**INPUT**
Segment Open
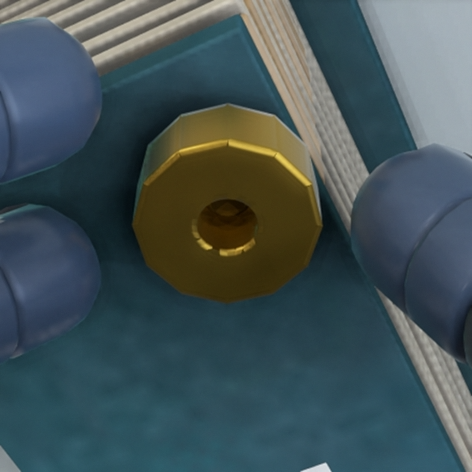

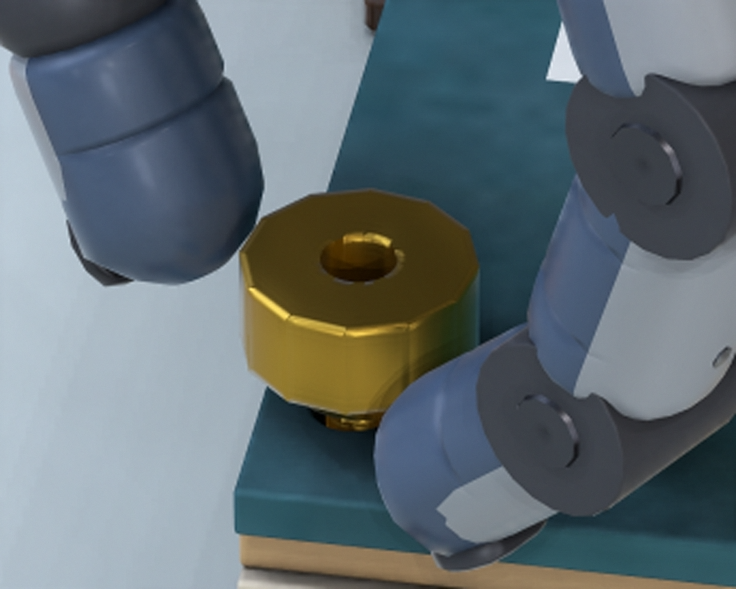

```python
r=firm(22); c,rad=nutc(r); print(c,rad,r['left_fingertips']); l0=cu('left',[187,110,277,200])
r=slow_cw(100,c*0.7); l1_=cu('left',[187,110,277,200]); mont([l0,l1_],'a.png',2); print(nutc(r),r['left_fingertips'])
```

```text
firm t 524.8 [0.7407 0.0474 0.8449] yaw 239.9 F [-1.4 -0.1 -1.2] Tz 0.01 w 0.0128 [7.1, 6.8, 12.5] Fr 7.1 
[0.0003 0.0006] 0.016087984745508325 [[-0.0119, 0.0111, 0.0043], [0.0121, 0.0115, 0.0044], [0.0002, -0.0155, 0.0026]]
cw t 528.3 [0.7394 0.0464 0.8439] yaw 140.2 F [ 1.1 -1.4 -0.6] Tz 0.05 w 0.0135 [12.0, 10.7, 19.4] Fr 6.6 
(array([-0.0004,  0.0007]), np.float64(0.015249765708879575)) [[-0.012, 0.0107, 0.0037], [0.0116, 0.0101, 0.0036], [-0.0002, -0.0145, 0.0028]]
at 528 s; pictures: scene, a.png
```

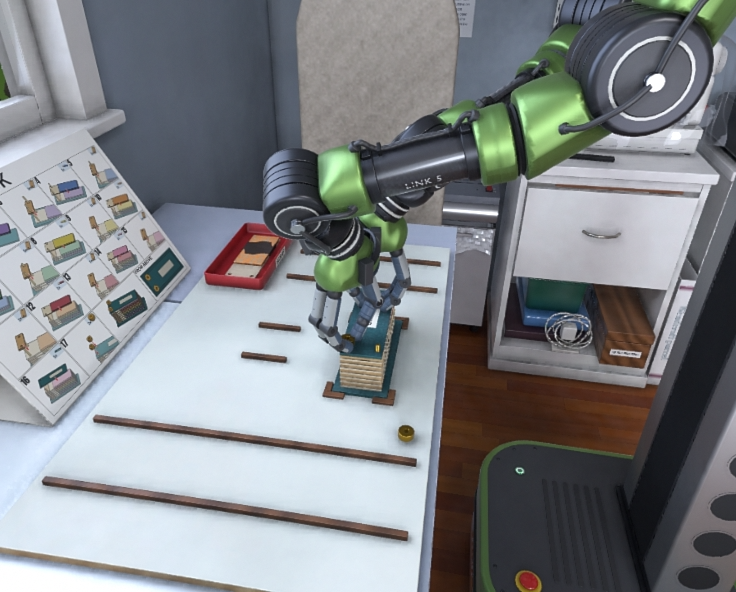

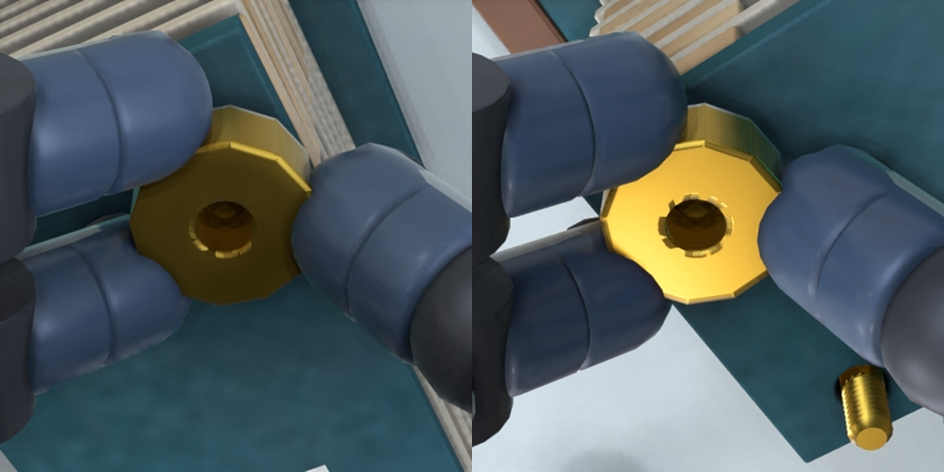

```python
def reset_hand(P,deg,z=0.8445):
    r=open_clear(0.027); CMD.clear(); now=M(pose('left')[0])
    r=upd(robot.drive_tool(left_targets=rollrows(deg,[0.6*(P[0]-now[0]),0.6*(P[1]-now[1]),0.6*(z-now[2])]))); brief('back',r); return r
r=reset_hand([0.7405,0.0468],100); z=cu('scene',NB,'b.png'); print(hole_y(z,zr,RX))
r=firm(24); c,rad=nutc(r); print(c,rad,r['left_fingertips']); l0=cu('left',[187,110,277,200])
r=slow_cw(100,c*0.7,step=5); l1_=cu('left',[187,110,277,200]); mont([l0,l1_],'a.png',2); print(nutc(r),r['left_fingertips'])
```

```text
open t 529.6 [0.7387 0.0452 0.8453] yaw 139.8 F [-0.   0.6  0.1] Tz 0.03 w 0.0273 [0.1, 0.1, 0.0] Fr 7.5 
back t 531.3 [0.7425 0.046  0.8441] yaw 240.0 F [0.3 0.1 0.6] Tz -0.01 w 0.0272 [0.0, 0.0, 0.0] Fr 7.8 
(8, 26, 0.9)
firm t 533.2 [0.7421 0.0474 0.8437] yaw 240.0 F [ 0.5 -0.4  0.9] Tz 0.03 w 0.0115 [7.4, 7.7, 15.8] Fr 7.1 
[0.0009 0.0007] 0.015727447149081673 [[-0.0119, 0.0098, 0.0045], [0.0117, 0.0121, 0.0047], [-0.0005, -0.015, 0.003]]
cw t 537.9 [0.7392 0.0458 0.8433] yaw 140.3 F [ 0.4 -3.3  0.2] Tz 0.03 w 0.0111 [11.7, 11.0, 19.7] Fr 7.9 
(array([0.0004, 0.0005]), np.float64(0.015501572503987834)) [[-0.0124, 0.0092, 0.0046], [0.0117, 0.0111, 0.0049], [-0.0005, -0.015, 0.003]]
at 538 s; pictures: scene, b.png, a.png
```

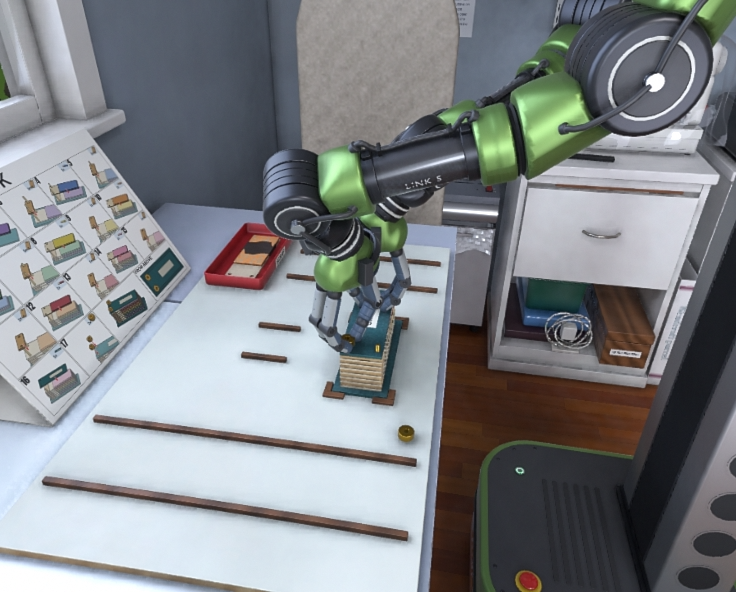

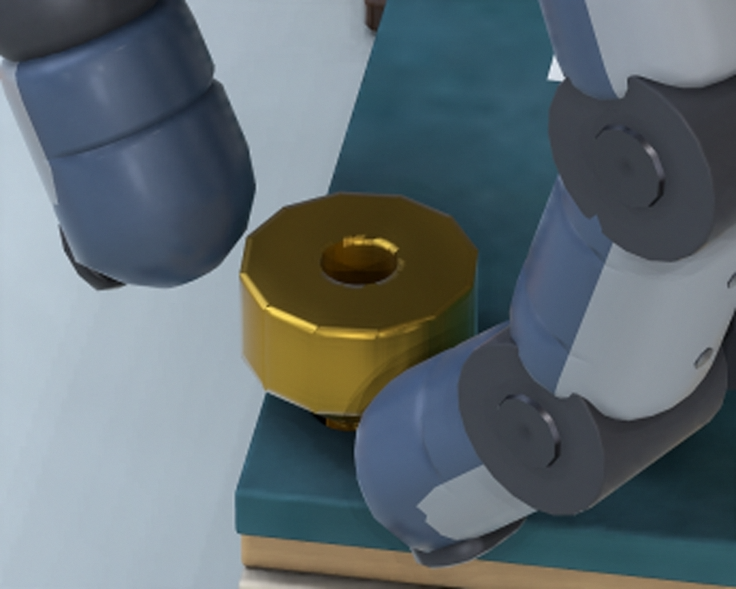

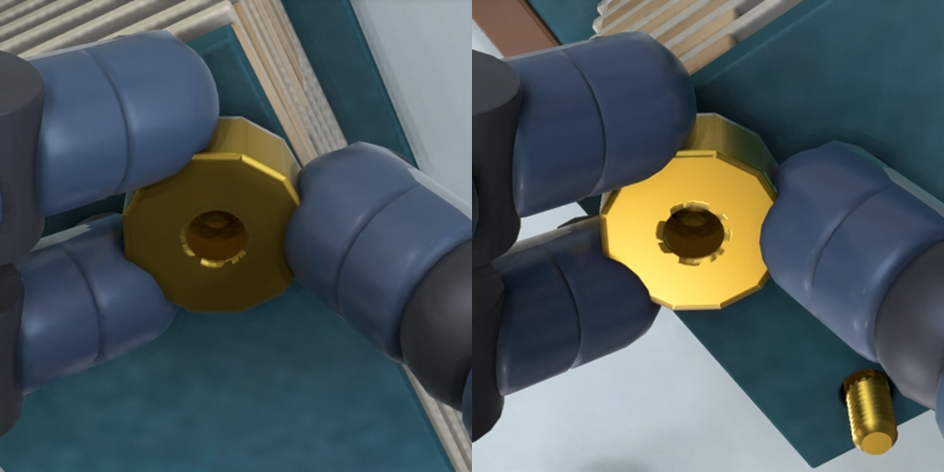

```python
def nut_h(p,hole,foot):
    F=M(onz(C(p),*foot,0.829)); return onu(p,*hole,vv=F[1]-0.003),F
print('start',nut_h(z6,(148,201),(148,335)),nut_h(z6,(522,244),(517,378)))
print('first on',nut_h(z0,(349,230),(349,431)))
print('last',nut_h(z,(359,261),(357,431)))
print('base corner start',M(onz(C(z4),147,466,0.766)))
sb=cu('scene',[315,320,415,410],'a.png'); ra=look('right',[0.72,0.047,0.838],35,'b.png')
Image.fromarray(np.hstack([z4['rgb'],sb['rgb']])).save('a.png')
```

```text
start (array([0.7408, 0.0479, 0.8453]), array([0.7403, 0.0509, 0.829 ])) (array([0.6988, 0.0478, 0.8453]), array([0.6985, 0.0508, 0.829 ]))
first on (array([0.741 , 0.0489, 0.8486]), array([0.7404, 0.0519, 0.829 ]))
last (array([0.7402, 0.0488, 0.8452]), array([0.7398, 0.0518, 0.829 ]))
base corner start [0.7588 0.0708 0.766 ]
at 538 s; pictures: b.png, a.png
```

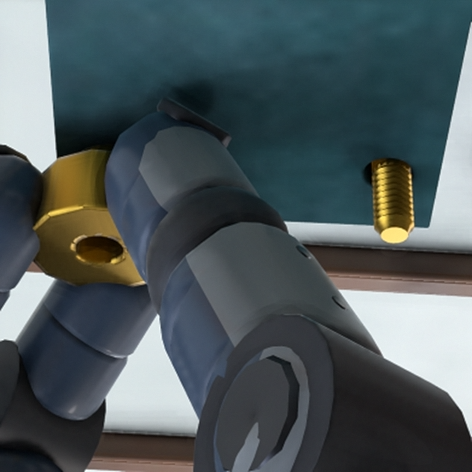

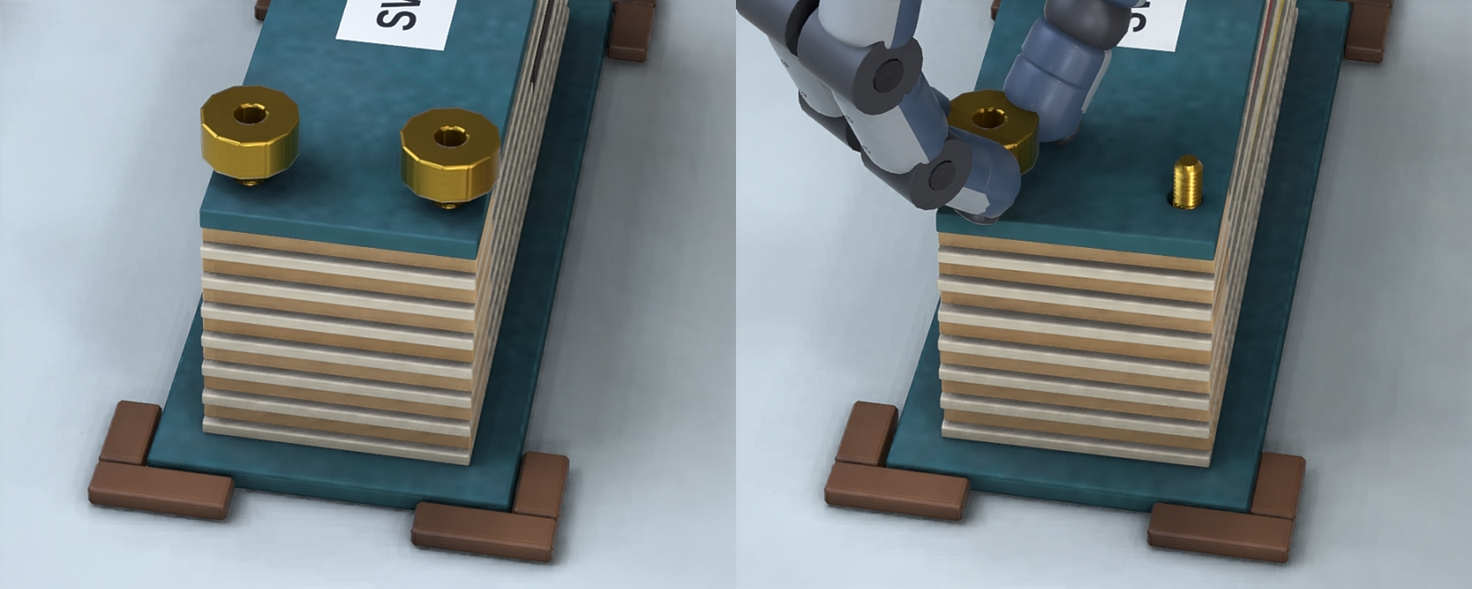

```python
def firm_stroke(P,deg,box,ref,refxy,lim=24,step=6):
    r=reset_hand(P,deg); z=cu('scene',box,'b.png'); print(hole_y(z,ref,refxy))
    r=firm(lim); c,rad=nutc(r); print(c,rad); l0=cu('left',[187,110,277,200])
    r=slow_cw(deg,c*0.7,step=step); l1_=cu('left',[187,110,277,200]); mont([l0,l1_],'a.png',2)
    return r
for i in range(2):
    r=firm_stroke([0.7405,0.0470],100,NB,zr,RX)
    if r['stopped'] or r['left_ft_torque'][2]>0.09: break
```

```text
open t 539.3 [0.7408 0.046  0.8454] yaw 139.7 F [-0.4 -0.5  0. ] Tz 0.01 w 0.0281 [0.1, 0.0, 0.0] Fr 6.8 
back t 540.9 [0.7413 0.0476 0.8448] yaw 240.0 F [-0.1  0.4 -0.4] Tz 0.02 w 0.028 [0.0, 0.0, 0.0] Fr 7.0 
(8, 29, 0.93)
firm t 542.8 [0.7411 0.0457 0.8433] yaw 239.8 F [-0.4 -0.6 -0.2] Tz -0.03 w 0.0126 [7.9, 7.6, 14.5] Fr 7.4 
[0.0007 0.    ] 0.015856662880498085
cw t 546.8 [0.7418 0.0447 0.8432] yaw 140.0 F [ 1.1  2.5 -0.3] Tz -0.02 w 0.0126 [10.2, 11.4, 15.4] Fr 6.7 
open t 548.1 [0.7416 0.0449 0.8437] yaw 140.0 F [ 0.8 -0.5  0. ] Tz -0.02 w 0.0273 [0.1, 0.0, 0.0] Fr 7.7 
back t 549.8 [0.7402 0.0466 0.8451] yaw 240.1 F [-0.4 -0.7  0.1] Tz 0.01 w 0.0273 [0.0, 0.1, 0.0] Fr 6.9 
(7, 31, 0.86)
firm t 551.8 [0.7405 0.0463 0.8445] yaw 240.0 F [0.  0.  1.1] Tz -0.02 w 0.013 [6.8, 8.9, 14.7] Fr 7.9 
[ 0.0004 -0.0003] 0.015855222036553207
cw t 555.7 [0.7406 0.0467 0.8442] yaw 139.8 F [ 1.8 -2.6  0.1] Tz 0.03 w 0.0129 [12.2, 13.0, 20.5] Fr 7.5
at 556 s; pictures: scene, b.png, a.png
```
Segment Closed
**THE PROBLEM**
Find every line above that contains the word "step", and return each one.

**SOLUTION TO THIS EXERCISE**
r=slow_cw(100,c*0.7,step=5); l1_=cu('left',[187,110,277,200]); mont([l0,l1_],'a.png',2); print(nutc(r),r['left_fingertips'])
def firm_stroke(P,deg,box,ref,refxy,lim=24,step=6):
    r=slow_cw(deg,c*0.7,step=step); l1_=cu('left',[187,110,277,200]); mont([l0,l1_],'a.png',2)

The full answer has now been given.